Le 16 décembre 2020 en effet, un collégien de 11 ans aurait lui aussi vécu la même situation à l'arrêt de bus de Bacouël. "Il part de la maison à 7h12, nous raconte Josette Poirée, sa mère. Donc il devait être 7h15/7h20 quand c'est arrivé. Un homme avec une casquette a surgi sur son chemin. Il a demandé à mon fils de venir avec lui. Mon fils a dit non. L'homme a insisté en disant qu'il avait quelque chose à lui montrer. Mon fils s'est mis à courir. Il a rejoint son copain qui a vu une voiture avec la portière à moitié ouverte et l'homme monter dedans. Le conducteur a mis les pleins phares pour que la plaque ne puisse pas être notée, à mon avis."

Contacté, le maire de cette petite commune n'a pas voulu nous parler. Bernand Pelou a néanmoins expliqué à Oise hebdo être "au courant et la gendarmerie aussi. J’invite toutes les personnes qui auraient vu tout type de comportement suspect à se manifester en appelant la mairie et surtout en laissant un message sur notre répondeur quand elle est fermée".

Rumeurs et emballement des réseaux sociaux

Des tentatives d'enlèvement qui affolent les parents et les réseaux sociaux : des signalements sont faits mercredi 13 janvier autour du collège Anatole France à Montataire et Marseille-en-Beauvaisis. Marseille-en-Beauvaisis où on dit n'avoir rien entendu à ce sujet.

Mais à Montataire, "ces signalements sont pris très au sérieux par l'administration du collège, la mairie, la police nationale et la police rurale. On s'est mobilisés quand la rumeur est sortie. Mercredi, des agents de la police rurale se sont mis en surveillance à la sortie du collège", précise le cabinet du maire. Une autre tentative d'enlèvement aurait eu lieu jeudi matin aux abords du collège et de l'école maternelle de Breteuil-sur-Noye. "C'est faux, nous confie la police municipale. On s'est postés pas loin et nous n'avons rien vu. L'agent qui fait traverser les enfants devant l'école maternelle a bien observé et il n'a rien vu. On a vérifié avec les images de vidéo-surveillance mais rien non plus".

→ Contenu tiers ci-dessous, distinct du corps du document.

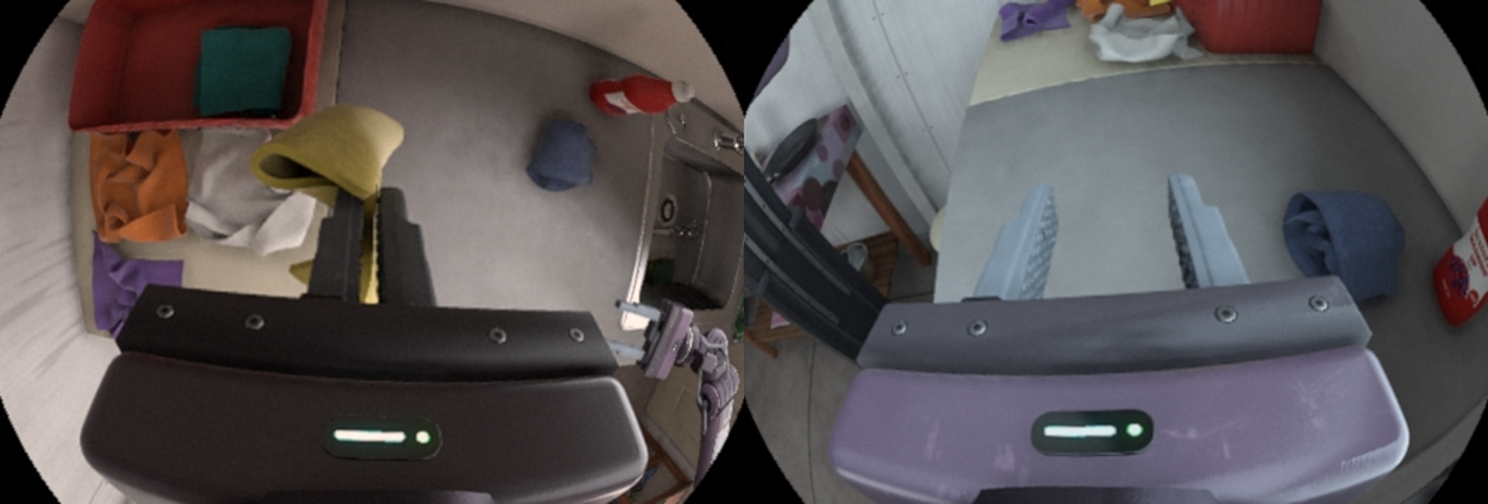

Des parents sur leurs gardes

Les parents de la collégienne de 14 ans menacée le 13 janvier ont demandé au transporteur scolaire de mettre sur sa ligne un arrêt proche de son domicile. "La mairie a apparemment demandé la même chose et je vais appuyer ces demandes", précise Nicoals Brulé, le principal du collège de Breteuil-sur-Noye.

Quant au petit garçon de 11 ans, il ne va plus tout seul à son arrêt de bus. "Il est retourné au collège le lendemain mais on a pris nos dispositions : comme on commence tôt le matin mon mari et de moi, on l'emmène chez son copain et sa mère les emmène tous les deux au bus." 

Une enquête est en cours et le parquet de Beauvais a été saisi du dossier.